Happy Tuesday! My kids went back to school this week so I get to write this newsletter in silence. (Silence!) Do not underestimate the power and luxury of being able to tackle work without interruption, especially coming off the excitement of winter break. One thing that I truly appreciate every January is that I can get into a flow in work and life. With relatively few engagements during the month of January, I can usually schedule in some of my best, deep work and this year has been the same. I hope you’re able to settle into a work and life flow that makes you happy in the next few weeks and I hope you enjoy this week’s edition of the newsletter.


  • How To Improve Your Productivity: One of the biggest resolutions I see pop up in the new year is a commitment to be more productive in life. I have a love/hate relationship with productivity, mostly because when I try to be super productive, it just means that I’m trying to cram more into the short amount of time I have available. 

    Tip: Instead of working harder to be more productive, try working smarter. I have a list of “rules” that I use that help me remain as productive as possible at work. At the top of my list is this statement “Nobody is ever going to ask you to do less,” as a reminder that I can’t do my best work if I’m completely fried all the time. Josh Spector has an awesome set of tips that just may improve your productivity forever, check them out here.

    Related: This amazing podcast on productivity with David Perell and Tyler Cowen
  • How To Use Micro Habits To Impact Your Productivity: I tend to be an all or nothing type of person. I’ll go hard for sixteen weeks to train for a marathon, run the marathon, and then not run for three months. Like most habits, running takes consistent effort and a commitment to the work over long periods of time. With the go big or go home mentality, I often struggle to keep up with my lofty goals. 

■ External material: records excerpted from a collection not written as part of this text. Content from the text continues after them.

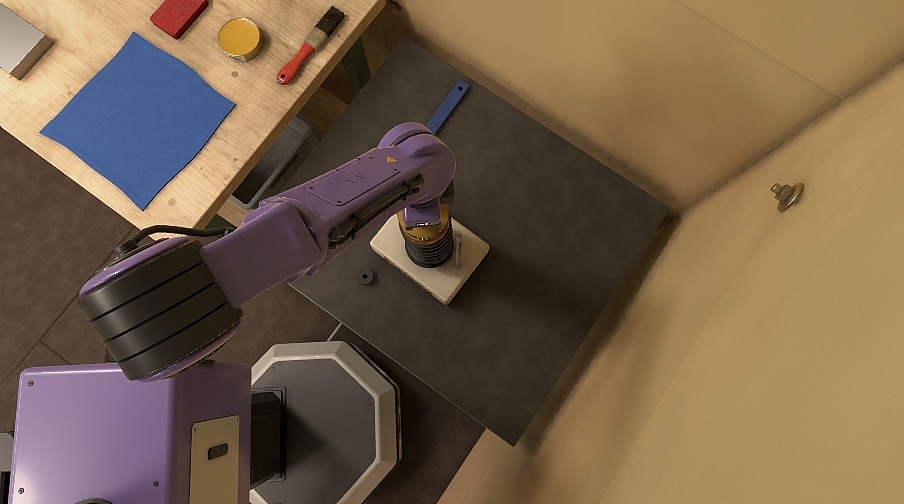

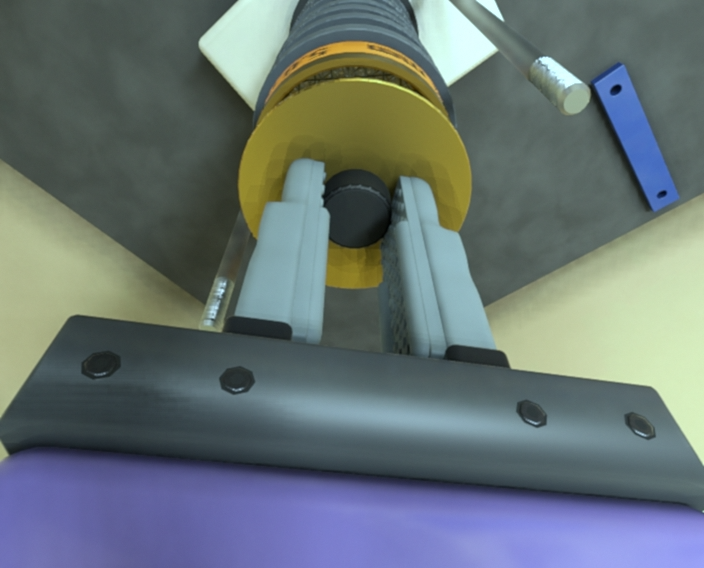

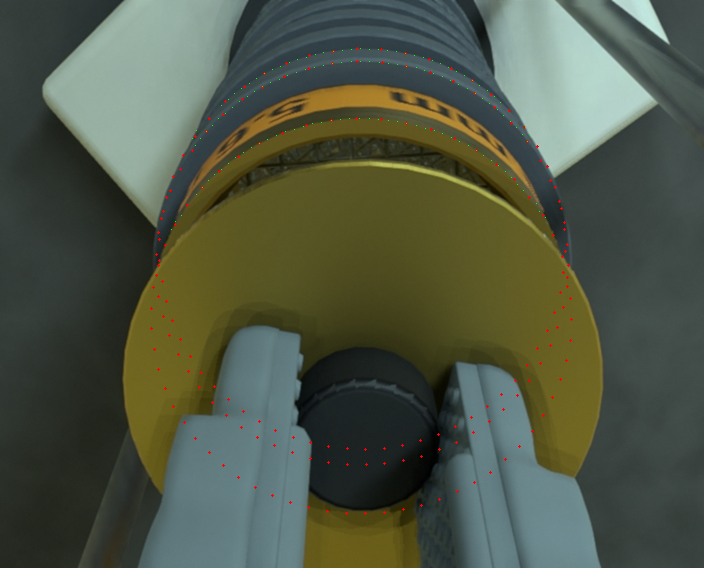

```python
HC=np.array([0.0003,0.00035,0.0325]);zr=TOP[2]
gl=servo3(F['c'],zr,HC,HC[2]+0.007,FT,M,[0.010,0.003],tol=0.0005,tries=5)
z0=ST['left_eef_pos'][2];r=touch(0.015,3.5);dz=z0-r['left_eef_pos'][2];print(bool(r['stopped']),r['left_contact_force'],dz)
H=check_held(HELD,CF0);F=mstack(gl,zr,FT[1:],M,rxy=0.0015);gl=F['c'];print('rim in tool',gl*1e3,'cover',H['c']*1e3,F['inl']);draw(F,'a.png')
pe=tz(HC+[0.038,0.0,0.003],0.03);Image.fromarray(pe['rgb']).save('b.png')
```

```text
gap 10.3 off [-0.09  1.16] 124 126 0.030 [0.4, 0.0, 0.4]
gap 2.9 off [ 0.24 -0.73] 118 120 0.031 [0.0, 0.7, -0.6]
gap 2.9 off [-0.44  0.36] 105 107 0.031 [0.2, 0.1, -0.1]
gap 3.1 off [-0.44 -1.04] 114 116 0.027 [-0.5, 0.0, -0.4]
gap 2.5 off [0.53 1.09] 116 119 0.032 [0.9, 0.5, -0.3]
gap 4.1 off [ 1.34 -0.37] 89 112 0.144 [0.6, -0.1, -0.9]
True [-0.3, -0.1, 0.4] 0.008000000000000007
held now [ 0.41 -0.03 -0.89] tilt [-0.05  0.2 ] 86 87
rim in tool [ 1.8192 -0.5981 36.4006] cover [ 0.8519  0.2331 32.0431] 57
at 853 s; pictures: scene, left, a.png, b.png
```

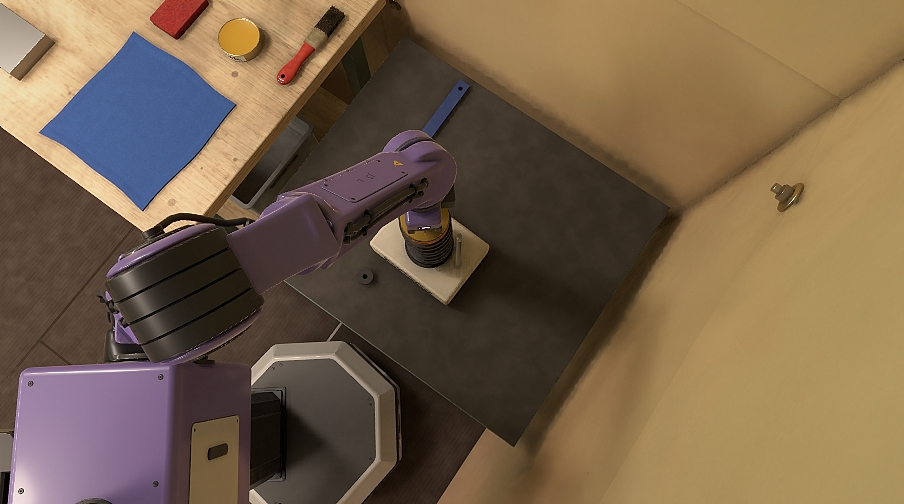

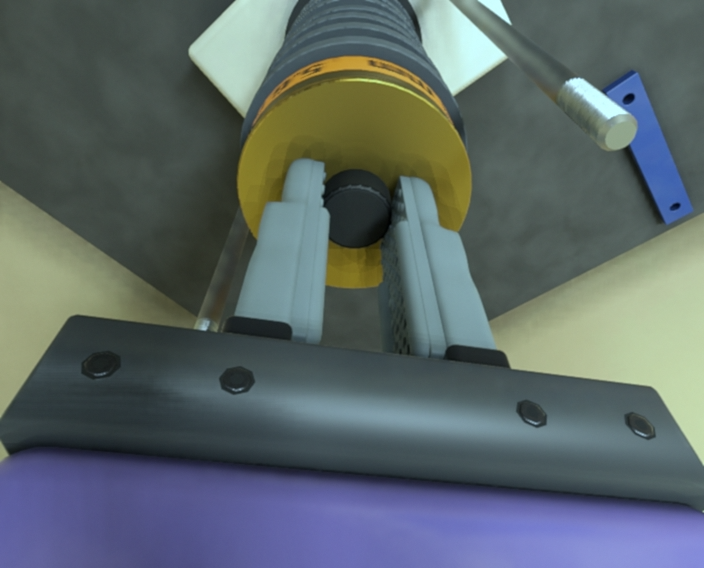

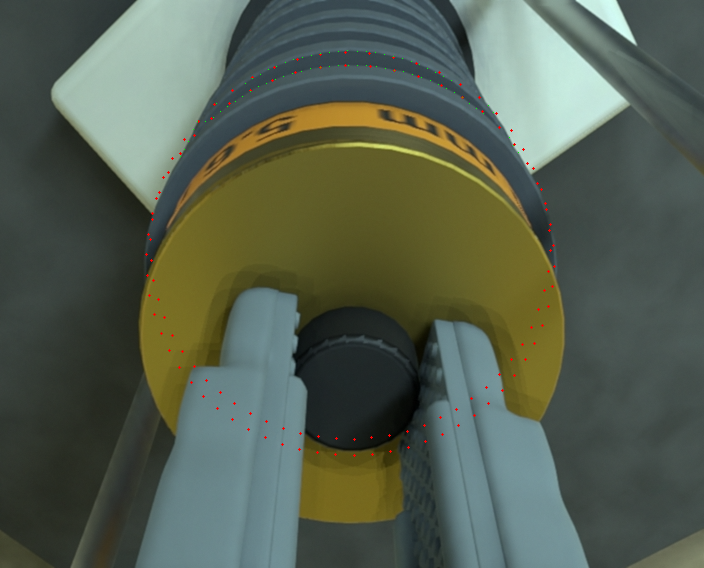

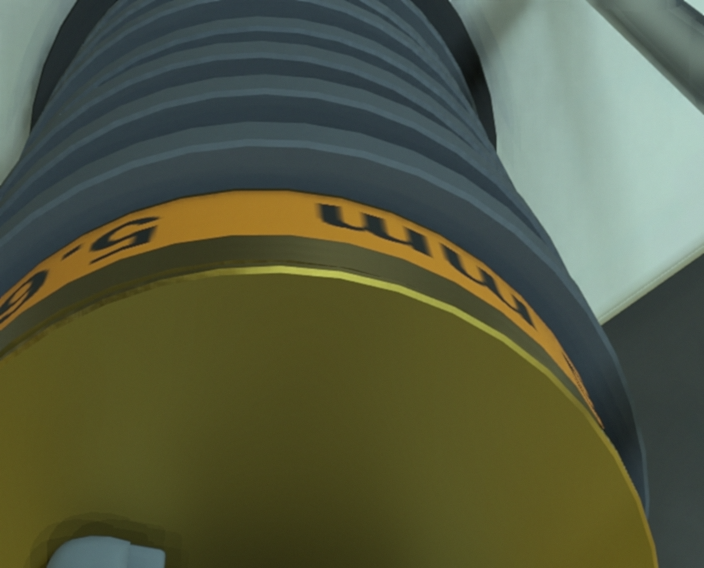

    Tip: Focus on small incremental changes that you can stick with for the long haul and give yourself permission to stop your routine every once in awhile. For me, it’s the permission to occasionally fail that keeps me going when it comes to productivity. Check out this fantastic article that lists 25 small changes to improve your life to get started. 

    Related: Control What You Can Control
  • How To Thrive In The Creator Economy: If you are not trying to figure out how to translate what you do in real life as a creative onto the internet, you are behind the curve. The creator economy is booming and you deserve to have your work represented online. While there are a lot of people trying to say that they are experts in the field, the truth is that this field didn’t even exist ten years ago. The possibilities are limitless and the time is now to get started.

    Tip: The internet needs better content. Start exploring now, pick one part of the internet in which to focus upon, and start creating. I think the biggest challenge to getting started online is that we assume that the only way to make a splash is by creating dance videos on TikTok. There are way more ways to dip your toes into the water as a creative. Here is a great article that should give you a good perspective on the size of this space.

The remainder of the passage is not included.